I had a weak moment in interacting with mine recently and truly I feel like I just got emotionally beaten up.  Even when you do your best to distance yourself in every way possible.  You've built walls beyond walls to protect your heart and your self-esteem, just being around a Narc causes extreme harm to your self image.  Fundamentally I realized in one sweeping moment by my reaction to his verbal/emotional abuse, even though it was subtle at first is never going to change.  They will never suddenly wake up one morning and feel bad for all the hurtful things they've said, the bad names they've called you, their rages against you because you show how vulnerable you are because of wanting them (your Narc) to realize if only they would stop.  If only they would consider your feelings, then you might be able to forgive them and things could get better.

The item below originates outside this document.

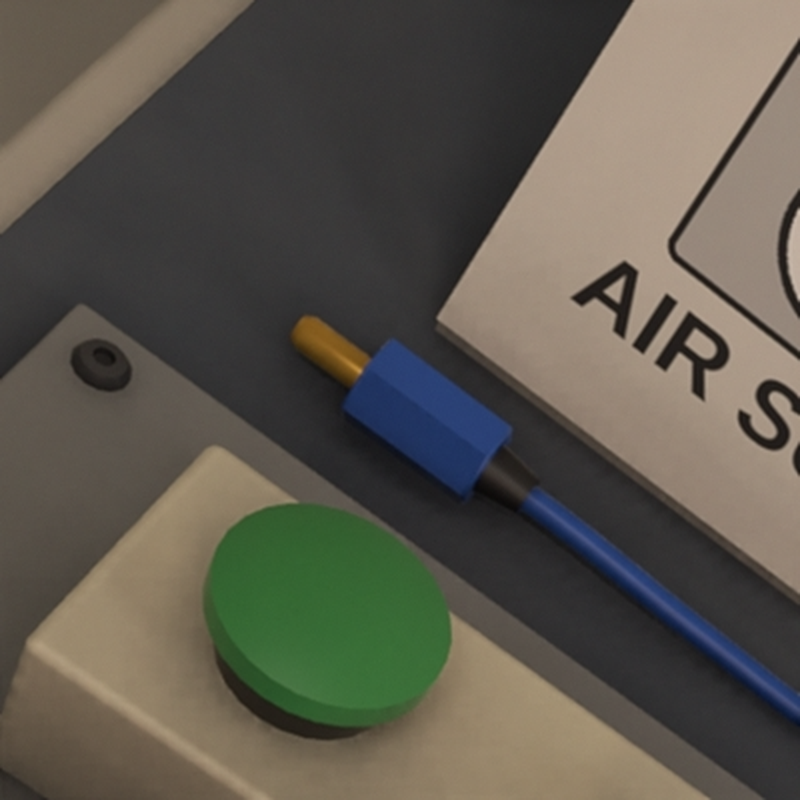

I learned the hard way, the hardest way possible that with a Malignant Narcissist it will never EVER get better.  It's a losing battle.  Like wrestling with pigs, your the only one that gets hurt and dirty and as the saying goes, the Pig likes it.  It's just best to cut off and avoid them at all costs.  For me the cost might very well be my ability to trust another man in the future.  I dont know at this time. 

They are masterful at their ability to mirror normal people with normal emotions and feelings.  I'm considered  very empathetic and even I was fooled hook, line and sinker.  So dont ever think that the average Malignant Narc is lurking in corners and alleyways.  They are trolling internet dating sites, manufacturing elaborate lifestyles and outright lying to anyone and everyone they can get to.  That is the crux of the problem and the solution.  We just need to learn how to turn a deaf ear to these mirroring beasts disguised as humans.  Truly I cannot express the need to have no contact with Narcs.  You risk your very soul, your life, your future.  You risk YOU at such a fundamental level that if you dont get out, you probably never will.

Be Mindful and Don't Give the Narcissist a path back in to your LIFE!